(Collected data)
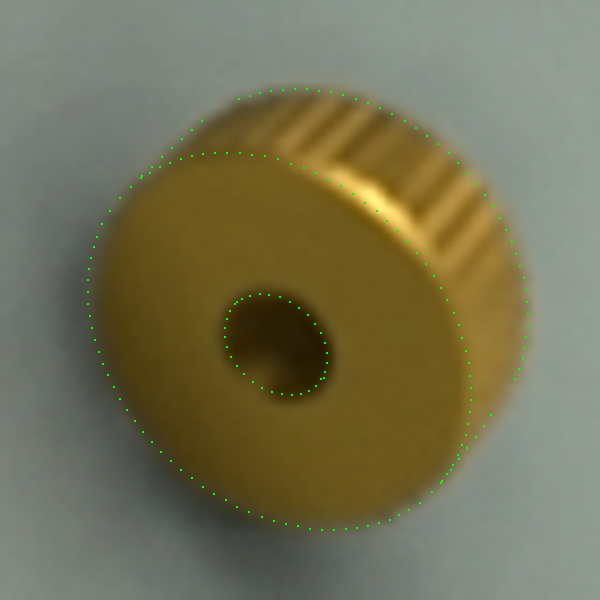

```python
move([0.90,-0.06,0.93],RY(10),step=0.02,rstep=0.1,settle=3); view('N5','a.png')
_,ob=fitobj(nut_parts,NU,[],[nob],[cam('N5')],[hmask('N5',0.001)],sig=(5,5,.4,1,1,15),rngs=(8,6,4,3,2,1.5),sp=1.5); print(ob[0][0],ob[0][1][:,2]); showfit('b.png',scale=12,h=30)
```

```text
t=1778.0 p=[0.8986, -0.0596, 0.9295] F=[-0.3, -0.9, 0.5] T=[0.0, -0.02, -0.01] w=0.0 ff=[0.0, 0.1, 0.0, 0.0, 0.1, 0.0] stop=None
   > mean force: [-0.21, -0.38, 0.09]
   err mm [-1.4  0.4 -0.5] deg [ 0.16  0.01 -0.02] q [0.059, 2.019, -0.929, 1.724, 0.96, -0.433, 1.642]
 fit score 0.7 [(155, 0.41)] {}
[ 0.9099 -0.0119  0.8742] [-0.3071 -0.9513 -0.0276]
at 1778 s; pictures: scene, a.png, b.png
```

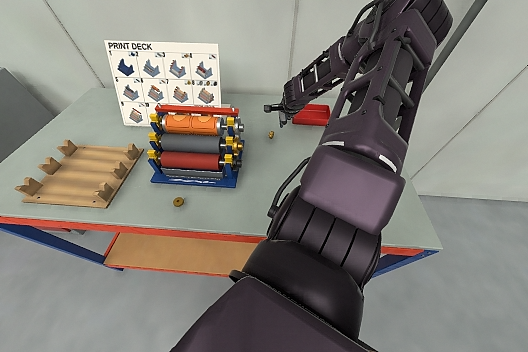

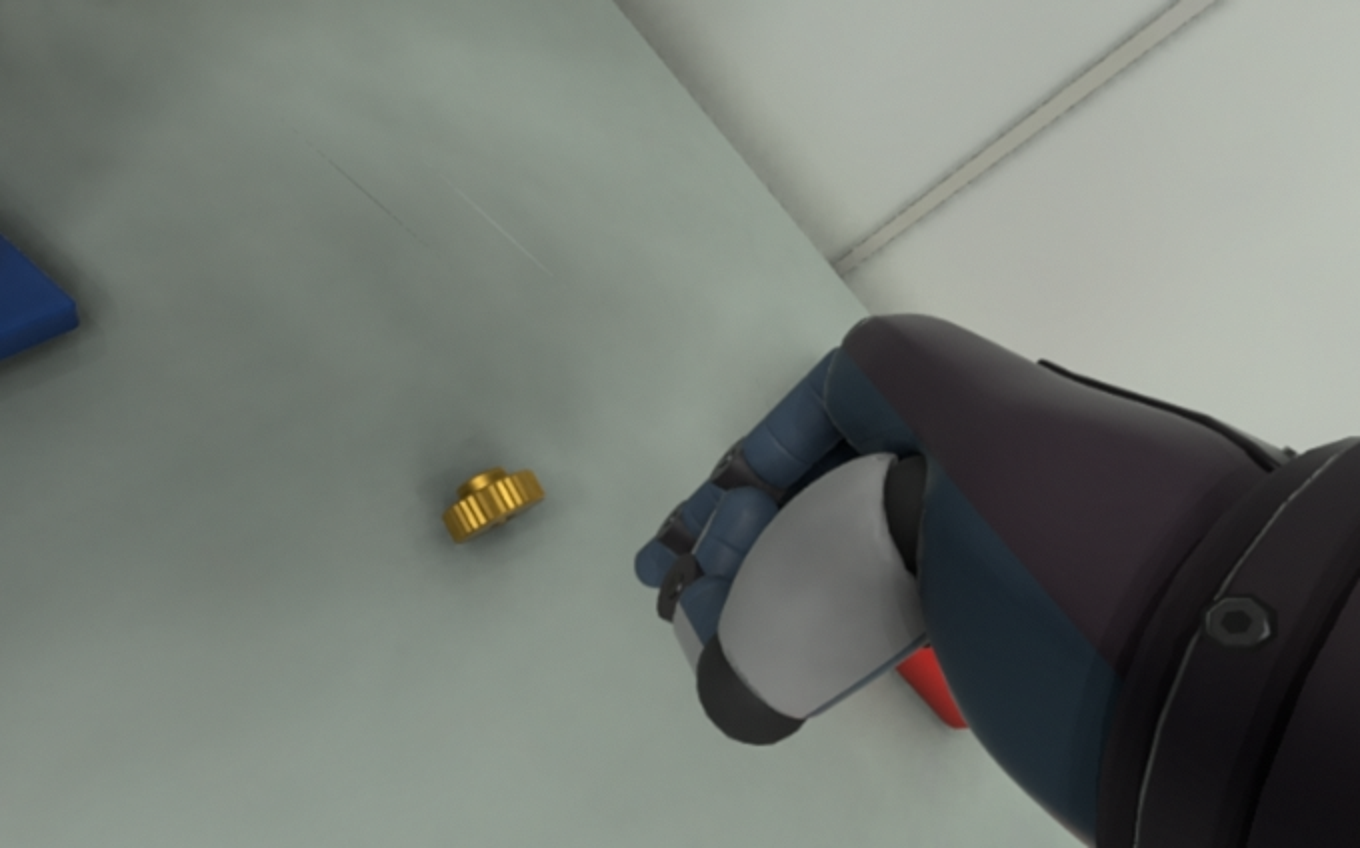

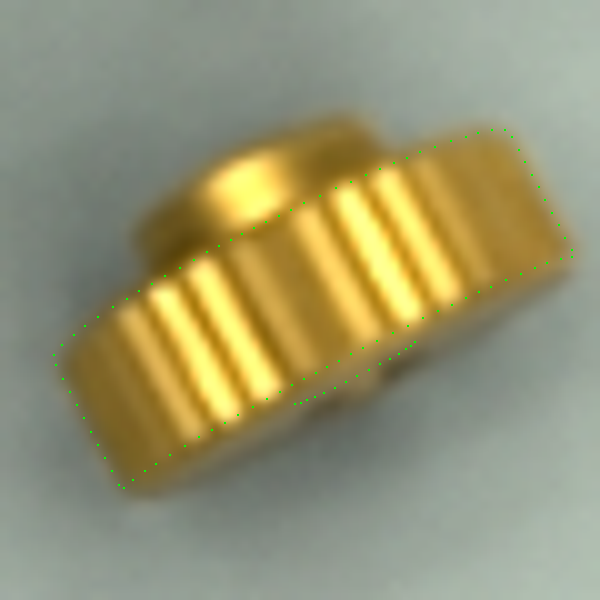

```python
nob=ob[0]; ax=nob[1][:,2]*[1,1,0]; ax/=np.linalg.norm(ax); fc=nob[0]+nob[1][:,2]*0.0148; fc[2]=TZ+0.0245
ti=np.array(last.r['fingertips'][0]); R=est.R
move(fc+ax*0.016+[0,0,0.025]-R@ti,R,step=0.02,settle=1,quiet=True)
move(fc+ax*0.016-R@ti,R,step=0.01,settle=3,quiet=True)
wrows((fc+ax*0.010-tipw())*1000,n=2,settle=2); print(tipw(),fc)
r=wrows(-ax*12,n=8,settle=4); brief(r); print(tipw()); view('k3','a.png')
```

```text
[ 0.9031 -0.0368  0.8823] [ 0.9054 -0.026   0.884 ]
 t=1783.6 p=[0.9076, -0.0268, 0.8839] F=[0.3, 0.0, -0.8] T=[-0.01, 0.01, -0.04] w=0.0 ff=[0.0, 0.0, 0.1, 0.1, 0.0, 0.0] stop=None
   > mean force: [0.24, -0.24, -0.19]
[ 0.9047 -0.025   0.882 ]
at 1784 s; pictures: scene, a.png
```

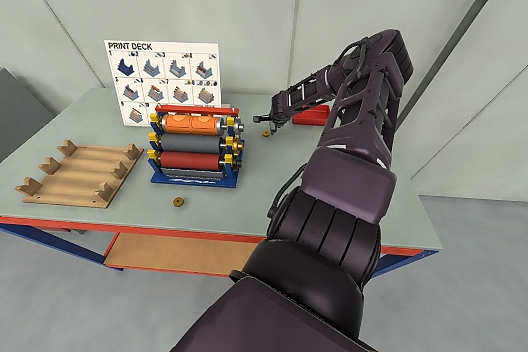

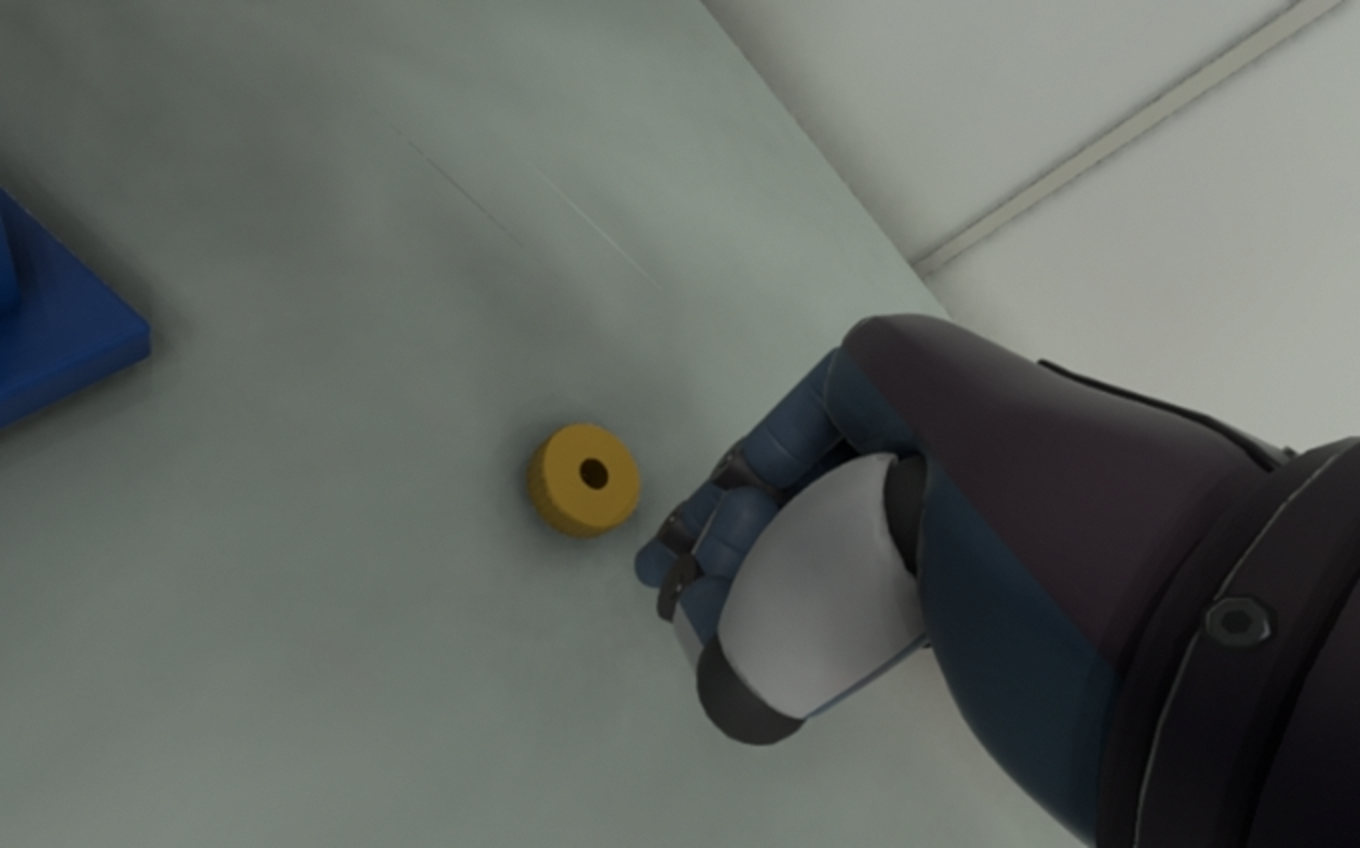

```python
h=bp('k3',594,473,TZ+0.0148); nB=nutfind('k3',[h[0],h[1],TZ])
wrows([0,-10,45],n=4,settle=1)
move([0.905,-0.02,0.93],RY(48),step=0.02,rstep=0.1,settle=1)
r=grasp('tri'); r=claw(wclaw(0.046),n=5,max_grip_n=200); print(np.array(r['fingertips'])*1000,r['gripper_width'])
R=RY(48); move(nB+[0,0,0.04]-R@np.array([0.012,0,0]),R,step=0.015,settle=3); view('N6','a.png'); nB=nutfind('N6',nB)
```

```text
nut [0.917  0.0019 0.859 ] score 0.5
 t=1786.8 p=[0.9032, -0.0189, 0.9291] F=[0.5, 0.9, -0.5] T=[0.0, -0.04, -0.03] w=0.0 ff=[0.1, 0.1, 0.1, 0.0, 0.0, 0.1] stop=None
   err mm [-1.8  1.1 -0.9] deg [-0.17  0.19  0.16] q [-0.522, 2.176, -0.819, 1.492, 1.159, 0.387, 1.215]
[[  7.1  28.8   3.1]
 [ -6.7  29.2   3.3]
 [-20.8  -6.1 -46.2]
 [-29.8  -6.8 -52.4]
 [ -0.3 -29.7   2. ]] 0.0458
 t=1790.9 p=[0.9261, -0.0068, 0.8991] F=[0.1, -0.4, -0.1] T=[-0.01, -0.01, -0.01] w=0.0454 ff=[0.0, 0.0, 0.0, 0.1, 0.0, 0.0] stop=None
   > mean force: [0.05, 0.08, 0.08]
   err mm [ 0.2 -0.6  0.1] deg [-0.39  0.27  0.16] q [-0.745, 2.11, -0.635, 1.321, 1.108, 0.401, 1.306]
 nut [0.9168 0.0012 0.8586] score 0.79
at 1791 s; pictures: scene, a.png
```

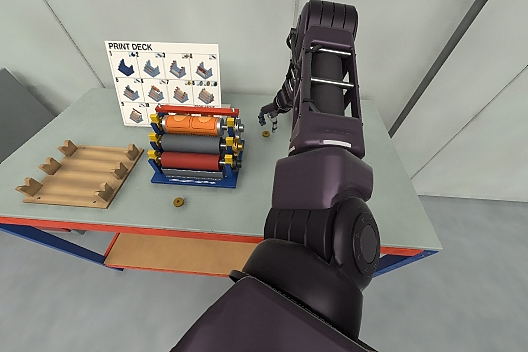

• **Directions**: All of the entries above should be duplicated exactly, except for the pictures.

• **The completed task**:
```python
move([0.90,-0.06,0.93],RY(10),step=0.02,rstep=0.1,settle=3); view('N5','a.png')
_,ob=fitobj(nut_parts,NU,[],[nob],[cam('N5')],[hmask('N5',0.001)],sig=(5,5,.4,1,1,15),rngs=(8,6,4,3,2,1.5),sp=1.5); print(ob[0][0],ob[0][1][:,2]); showfit('b.png',scale=12,h=30)
```

```text
t=1778.0 p=[0.8986, -0.0596, 0.9295] F=[-0.3, -0.9, 0.5] T=[0.0, -0.02, -0.01] w=0.0 ff=[0.0, 0.1, 0.0, 0.0, 0.1, 0.0] stop=None
   > mean force: [-0.21, -0.38, 0.09]
   err mm [-1.4  0.4 -0.5] deg [ 0.16  0.01 -0.02] q [0.059, 2.019, -0.929, 1.724, 0.96, -0.433, 1.642]
 fit score 0.7 [(155, 0.41)] {}
[ 0.9099 -0.0119  0.8742] [-0.3071 -0.9513 -0.0276]
at 1778 s; pictures: scene, a.png, b.png
```




```python
nob=ob[0]; ax=nob[1][:,2]*[1,1,0]; ax/=np.linalg.norm(ax); fc=nob[0]+nob[1][:,2]*0.0148; fc[2]=TZ+0.0245
ti=np.array(last.r['fingertips'][0]); R=est.R
move(fc+ax*0.016+[0,0,0.025]-R@ti,R,step=0.02,settle=1,quiet=True)
move(fc+ax*0.016-R@ti,R,step=0.01,settle=3,quiet=True)
wrows((fc+ax*0.010-tipw())*1000,n=2,settle=2); print(tipw(),fc)
r=wrows(-ax*12,n=8,settle=4); brief(r); print(tipw()); view('k3','a.png')
```

```text
[ 0.9031 -0.0368  0.8823] [ 0.9054 -0.026   0.884 ]
 t=1783.6 p=[0.9076, -0.0268, 0.8839] F=[0.3, 0.0, -0.8] T=[-0.01, 0.01, -0.04] w=0.0 ff=[0.0, 0.0, 0.1, 0.1, 0.0, 0.0] stop=None
   > mean force: [0.24, -0.24, -0.19]
[ 0.9047 -0.025   0.882 ]
at 1784 s; pictures: scene, a.png
```



```python
h=bp('k3',594,473,TZ+0.0148); nB=nutfind('k3',[h[0],h[1],TZ])
wrows([0,-10,45],n=4,settle=1)
move([0.905,-0.02,0.93],RY(48),step=0.02,rstep=0.1,settle=1)
r=grasp('tri'); r=claw(wclaw(0.046),n=5,max_grip_n=200); print(np.array(r['fingertips'])*1000,r['gripper_width'])
R=RY(48); move(nB+[0,0,0.04]-R@np.array([0.012,0,0]),R,step=0.015,settle=3); view('N6','a.png'); nB=nutfind('N6',nB)
```

```text
nut [0.917  0.0019 0.859 ] score 0.5
 t=1786.8 p=[0.9032, -0.0189, 0.9291] F=[0.5, 0.9, -0.5] T=[0.0, -0.04, -0.03] w=0.0 ff=[0.1, 0.1, 0.1, 0.0, 0.0, 0.1] stop=None
   err mm [-1.8  1.1 -0.9] deg [-0.17  0.19  0.16] q [-0.522, 2.176, -0.819, 1.492, 1.159, 0.387, 1.215]
[[  7.1  28.8   3.1]
 [ -6.7  29.2   3.3]
 [-20.8  -6.1 -46.2]
 [-29.8  -6.8 -52.4]
 [ -0.3 -29.7   2. ]] 0.0458
 t=1790.9 p=[0.9261, -0.0068, 0.8991] F=[0.1, -0.4, -0.1] T=[-0.01, -0.01, -0.01] w=0.0454 ff=[0.0, 0.0, 0.0, 0.1, 0.0, 0.0] stop=None
   > mean force: [0.05, 0.08, 0.08]
   err mm [ 0.2 -0.6  0.1] deg [-0.39  0.27  0.16] q [-0.745, 2.11, -0.635, 1.321, 1.108, 0.401, 1.306]
 nut [0.9168 0.0012 0.8586] score 0.79
at 1791 s; pictures: scene, a.png
```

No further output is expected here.